Haskell Battleships
Battleships in Haskell
This is a custom game of Battleship, played on a 4x8 grid, although it could be an arbitrary size - this is just for the time complexity.
Why choose Haskell?
I am not aiming for performance or code-writing speed or visuals, but aiming for correctness. Haskell is functionally typed (and hard to learn), and you are going to have to think of game worlds and rules as data, which encourages a data-driven design approach to game systems - the complete reverse of any video game out there. There are no loops like traditional langauges like C, Java, Python, C++, C# - but instead immutable data structures, infinite lists, recursive functions, etc.
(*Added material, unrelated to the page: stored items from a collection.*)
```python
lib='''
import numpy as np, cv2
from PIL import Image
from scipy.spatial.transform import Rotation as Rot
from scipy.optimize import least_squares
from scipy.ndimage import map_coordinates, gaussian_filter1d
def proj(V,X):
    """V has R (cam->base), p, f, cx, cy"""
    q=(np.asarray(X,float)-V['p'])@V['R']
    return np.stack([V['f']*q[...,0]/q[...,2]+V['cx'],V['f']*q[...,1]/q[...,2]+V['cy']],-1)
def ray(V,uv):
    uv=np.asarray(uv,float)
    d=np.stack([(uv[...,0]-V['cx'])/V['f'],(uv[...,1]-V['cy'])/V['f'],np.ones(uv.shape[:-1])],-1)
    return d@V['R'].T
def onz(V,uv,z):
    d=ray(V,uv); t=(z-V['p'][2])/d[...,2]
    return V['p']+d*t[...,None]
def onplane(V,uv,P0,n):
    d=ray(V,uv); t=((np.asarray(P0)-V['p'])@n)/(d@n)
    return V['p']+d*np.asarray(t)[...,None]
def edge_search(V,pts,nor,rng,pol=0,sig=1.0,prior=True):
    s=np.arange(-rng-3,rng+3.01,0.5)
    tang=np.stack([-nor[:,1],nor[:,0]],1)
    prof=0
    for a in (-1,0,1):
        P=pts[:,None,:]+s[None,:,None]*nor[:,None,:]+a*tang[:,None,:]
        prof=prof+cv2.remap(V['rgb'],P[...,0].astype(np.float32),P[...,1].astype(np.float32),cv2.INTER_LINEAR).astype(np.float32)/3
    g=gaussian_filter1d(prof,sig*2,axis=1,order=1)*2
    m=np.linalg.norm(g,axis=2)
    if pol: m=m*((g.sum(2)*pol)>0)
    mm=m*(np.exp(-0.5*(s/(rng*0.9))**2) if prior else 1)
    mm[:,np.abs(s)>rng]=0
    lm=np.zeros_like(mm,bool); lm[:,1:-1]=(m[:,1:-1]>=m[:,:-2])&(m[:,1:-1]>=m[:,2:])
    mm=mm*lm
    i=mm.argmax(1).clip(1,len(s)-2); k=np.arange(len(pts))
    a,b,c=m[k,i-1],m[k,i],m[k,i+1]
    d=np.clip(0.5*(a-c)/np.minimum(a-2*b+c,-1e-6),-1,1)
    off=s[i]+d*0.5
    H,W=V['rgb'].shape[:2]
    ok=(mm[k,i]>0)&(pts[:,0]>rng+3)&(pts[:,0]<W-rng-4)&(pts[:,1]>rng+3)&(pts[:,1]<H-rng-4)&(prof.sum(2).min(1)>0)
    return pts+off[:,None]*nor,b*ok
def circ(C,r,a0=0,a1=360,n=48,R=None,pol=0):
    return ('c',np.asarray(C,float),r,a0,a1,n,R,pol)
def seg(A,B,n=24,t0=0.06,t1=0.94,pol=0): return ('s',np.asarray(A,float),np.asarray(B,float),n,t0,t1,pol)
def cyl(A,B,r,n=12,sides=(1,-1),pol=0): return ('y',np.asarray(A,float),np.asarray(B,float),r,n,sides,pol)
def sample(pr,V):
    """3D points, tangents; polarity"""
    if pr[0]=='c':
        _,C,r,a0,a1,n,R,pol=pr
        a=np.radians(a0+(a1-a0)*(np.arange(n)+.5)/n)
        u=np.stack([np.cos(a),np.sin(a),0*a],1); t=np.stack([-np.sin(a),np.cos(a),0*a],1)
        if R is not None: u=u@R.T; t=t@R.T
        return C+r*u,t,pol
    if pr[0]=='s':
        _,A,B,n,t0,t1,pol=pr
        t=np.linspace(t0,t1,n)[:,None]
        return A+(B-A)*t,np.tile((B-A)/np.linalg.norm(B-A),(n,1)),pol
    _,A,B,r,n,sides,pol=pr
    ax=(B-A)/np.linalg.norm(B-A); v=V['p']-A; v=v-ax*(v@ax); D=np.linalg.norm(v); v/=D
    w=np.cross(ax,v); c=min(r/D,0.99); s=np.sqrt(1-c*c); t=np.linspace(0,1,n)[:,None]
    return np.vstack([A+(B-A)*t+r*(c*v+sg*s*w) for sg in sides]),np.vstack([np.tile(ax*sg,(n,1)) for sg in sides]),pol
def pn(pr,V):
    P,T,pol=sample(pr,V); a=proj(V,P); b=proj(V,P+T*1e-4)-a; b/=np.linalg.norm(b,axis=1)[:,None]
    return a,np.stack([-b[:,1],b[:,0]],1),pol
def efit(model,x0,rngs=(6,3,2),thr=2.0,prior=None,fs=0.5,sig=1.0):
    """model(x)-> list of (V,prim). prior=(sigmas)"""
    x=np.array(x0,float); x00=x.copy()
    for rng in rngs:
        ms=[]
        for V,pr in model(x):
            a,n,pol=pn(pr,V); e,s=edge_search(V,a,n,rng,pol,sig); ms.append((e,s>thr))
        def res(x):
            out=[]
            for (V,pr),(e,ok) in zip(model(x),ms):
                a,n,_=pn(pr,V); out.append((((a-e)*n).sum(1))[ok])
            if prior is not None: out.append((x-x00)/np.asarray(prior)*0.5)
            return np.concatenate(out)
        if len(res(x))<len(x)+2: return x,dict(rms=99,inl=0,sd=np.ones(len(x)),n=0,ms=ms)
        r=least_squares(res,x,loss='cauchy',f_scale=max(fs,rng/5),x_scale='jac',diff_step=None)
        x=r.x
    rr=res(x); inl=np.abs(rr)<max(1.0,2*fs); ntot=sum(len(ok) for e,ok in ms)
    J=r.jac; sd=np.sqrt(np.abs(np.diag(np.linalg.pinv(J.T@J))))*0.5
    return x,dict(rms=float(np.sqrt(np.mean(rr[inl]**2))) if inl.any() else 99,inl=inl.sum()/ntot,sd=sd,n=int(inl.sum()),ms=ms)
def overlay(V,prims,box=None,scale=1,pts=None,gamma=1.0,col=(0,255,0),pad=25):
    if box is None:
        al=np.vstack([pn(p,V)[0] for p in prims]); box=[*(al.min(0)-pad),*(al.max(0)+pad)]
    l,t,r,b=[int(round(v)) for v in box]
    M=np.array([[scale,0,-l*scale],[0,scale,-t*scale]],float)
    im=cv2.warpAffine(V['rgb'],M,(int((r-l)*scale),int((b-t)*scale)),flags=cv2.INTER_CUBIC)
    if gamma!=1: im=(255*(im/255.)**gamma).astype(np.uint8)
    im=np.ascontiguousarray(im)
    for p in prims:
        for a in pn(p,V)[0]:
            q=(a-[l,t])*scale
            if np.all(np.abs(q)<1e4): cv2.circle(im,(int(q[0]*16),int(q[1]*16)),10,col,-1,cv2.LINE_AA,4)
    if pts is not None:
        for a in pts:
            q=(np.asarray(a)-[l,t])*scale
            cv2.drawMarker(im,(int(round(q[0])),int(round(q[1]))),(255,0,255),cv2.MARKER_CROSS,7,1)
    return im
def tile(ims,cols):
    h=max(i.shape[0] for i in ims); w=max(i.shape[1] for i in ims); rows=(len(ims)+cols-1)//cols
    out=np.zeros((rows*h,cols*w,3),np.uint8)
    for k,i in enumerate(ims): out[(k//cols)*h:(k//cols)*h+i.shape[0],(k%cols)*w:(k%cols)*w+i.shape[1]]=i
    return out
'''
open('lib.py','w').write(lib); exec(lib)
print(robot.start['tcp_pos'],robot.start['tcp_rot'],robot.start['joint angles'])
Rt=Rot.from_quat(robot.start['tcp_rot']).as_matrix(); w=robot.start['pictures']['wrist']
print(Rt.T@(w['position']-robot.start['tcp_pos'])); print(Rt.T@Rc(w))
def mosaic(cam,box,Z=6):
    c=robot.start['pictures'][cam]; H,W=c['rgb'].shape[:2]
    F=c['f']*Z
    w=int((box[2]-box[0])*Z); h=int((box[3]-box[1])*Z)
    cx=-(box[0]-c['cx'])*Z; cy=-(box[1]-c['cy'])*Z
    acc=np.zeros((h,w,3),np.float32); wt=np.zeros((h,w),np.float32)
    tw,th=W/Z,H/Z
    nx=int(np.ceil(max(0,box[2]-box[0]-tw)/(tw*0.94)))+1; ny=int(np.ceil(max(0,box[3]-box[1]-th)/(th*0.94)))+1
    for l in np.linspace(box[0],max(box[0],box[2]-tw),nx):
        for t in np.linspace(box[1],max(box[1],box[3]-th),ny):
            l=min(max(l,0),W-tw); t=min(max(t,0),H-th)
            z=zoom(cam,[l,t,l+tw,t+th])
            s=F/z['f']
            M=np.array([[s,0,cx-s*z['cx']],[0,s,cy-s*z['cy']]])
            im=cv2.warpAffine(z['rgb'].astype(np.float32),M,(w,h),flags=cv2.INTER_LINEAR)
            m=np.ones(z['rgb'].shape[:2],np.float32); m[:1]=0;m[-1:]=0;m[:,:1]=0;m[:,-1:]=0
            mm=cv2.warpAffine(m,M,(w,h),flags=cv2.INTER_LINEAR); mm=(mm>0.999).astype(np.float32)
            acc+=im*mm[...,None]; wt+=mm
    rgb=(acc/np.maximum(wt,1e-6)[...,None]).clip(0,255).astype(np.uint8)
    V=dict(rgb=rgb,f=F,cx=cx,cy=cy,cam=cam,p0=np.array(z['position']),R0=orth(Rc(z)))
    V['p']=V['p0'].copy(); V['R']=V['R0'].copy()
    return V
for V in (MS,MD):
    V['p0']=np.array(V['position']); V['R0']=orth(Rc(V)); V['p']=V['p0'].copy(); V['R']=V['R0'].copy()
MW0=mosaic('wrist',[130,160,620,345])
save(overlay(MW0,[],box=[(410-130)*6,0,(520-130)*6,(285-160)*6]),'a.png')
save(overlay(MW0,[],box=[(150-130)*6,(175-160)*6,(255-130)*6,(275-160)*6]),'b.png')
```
I wanted to get more familiar with the purity of the language - no bugs, and the elegance you can do with functions - what would take you many lines in C would take you only a few in Haskell.
The Game
This involves one player, the searcher, trying to find the locations of three battleships hidden by the other player, the hider. The searcher continues to guess until they find all the hidden ships. Unlike Battleship, a guess consists of three different locations, and the game continues until the exact locations of the three hidden ships are guessed in a single guess. After each guess, the hider responds with three numbers:
- the number of ships exactly located;
- the number of guesses that were exactly one space away from a ship; and
- the number of guesses that were exactly two spaces away from a ship.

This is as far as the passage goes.